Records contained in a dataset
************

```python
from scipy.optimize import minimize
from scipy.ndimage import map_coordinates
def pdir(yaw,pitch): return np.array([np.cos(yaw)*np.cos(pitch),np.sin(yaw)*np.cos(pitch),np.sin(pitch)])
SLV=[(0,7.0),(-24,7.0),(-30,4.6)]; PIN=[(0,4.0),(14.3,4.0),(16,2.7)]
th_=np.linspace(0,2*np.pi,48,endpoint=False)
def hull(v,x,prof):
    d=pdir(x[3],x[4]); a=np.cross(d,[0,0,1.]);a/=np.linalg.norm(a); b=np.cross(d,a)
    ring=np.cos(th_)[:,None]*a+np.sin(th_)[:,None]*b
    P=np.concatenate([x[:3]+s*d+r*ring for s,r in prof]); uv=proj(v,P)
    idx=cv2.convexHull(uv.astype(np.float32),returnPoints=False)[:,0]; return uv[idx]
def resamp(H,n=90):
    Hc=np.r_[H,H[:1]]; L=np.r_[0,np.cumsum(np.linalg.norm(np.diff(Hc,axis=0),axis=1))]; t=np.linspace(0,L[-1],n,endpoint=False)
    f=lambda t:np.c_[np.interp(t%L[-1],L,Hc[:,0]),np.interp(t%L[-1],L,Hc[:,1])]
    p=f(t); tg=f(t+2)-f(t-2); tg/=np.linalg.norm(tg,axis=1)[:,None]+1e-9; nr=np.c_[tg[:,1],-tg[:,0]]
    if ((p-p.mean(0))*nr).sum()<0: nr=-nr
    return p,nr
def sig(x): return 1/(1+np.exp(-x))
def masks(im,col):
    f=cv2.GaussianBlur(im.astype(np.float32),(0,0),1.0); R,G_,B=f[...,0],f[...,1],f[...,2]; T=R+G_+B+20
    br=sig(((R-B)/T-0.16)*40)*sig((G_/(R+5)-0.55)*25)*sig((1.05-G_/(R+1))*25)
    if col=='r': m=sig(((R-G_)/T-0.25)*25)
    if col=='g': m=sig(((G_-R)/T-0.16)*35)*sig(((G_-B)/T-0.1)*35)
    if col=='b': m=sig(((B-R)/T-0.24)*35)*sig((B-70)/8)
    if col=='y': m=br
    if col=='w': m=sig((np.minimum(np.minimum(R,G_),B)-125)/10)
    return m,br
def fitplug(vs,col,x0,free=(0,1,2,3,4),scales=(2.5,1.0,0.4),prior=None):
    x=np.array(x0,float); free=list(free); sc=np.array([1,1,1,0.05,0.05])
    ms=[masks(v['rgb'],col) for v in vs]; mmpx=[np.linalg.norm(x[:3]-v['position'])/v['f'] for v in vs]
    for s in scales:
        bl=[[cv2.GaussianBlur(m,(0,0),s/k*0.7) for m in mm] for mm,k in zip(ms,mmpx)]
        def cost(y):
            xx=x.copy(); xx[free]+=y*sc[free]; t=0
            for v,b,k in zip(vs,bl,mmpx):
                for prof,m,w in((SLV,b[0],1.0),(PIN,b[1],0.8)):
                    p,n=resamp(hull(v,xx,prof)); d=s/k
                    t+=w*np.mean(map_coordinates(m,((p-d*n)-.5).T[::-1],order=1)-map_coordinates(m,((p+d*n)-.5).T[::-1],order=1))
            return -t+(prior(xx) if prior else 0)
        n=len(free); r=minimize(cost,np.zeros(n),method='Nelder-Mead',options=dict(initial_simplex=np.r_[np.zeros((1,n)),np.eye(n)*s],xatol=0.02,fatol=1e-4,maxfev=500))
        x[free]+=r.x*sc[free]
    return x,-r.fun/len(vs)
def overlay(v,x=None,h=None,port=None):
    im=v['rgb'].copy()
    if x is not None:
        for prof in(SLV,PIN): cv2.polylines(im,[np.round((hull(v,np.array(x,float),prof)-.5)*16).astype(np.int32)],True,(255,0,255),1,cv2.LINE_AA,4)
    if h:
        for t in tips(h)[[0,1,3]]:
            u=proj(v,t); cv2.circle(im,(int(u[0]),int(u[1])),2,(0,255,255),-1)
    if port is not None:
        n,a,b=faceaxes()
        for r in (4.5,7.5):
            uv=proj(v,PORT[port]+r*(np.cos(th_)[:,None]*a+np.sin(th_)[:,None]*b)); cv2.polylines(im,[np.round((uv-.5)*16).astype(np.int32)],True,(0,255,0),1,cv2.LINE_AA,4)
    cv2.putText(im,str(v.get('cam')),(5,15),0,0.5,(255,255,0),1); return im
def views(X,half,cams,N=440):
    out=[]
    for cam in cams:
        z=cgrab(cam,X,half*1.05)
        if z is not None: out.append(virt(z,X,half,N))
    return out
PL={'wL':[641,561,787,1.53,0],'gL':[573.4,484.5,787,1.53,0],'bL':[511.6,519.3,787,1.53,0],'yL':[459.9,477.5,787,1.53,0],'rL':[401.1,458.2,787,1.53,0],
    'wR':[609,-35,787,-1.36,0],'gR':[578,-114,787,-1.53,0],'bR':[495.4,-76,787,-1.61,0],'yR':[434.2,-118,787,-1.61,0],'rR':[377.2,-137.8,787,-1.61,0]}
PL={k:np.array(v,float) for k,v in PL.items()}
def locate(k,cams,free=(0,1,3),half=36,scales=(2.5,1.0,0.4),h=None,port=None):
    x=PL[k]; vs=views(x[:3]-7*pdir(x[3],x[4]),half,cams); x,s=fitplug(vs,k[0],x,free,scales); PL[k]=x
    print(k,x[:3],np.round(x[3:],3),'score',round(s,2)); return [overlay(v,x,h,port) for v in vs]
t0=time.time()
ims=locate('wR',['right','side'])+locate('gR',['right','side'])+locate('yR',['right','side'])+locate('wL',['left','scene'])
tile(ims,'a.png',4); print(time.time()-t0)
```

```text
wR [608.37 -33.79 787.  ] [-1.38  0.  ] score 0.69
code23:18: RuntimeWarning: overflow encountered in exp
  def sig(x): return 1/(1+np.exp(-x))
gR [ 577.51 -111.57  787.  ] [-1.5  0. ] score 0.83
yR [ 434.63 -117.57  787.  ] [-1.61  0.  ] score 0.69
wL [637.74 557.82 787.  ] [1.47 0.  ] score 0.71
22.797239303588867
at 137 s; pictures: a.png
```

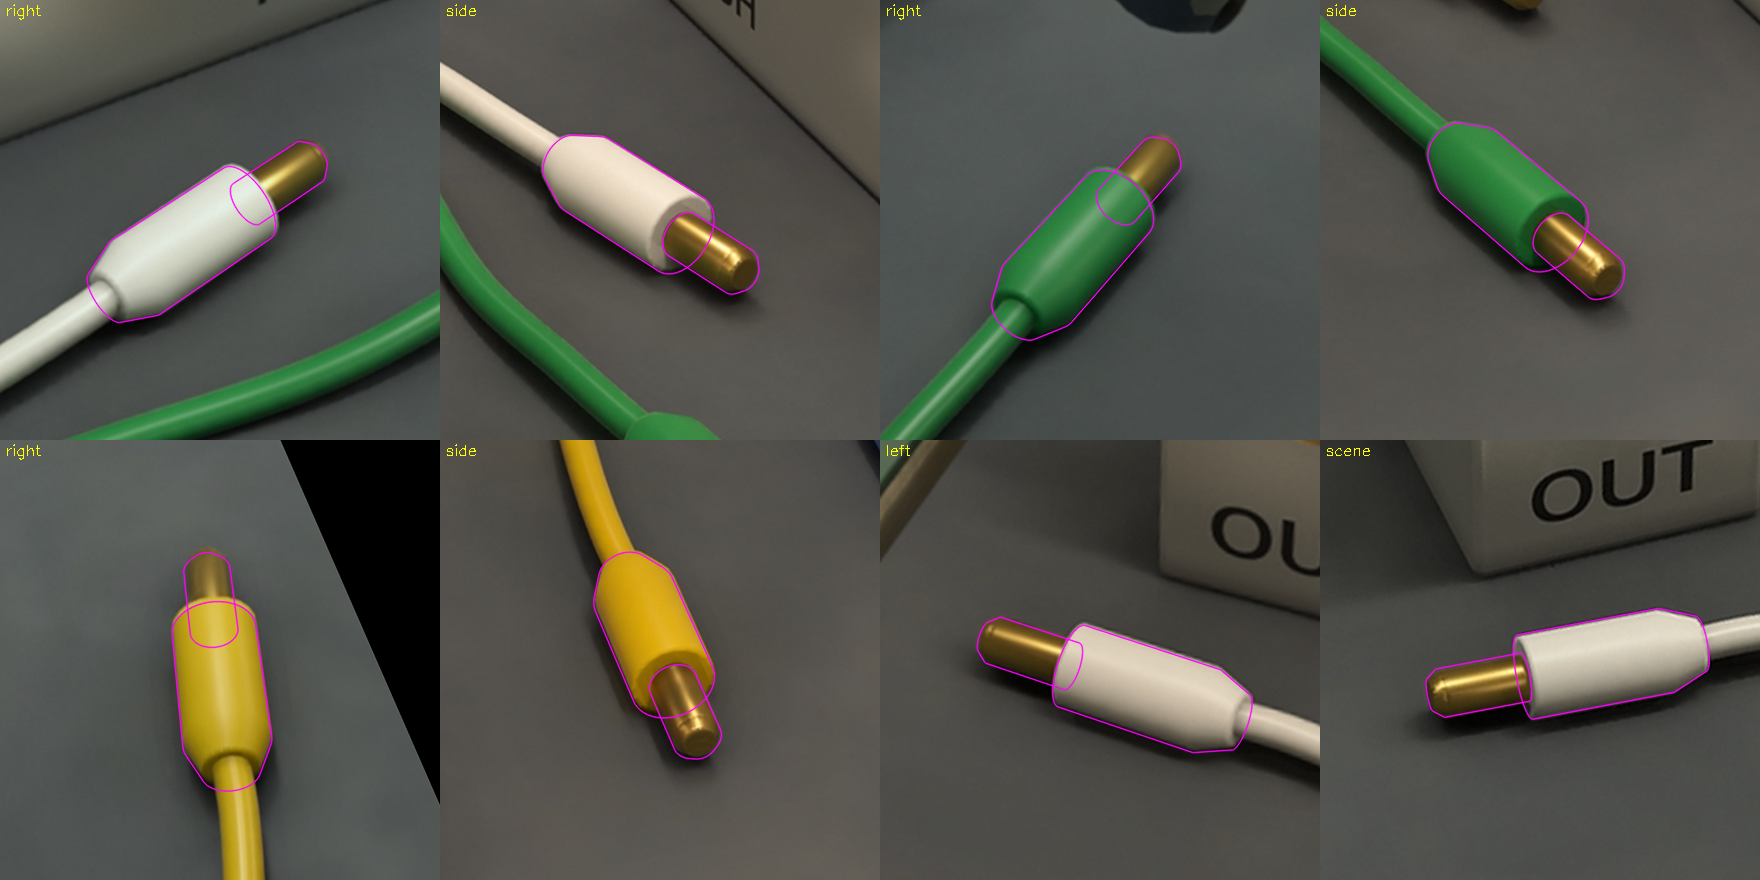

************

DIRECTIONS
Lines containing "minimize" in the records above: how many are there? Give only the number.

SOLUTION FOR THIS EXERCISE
2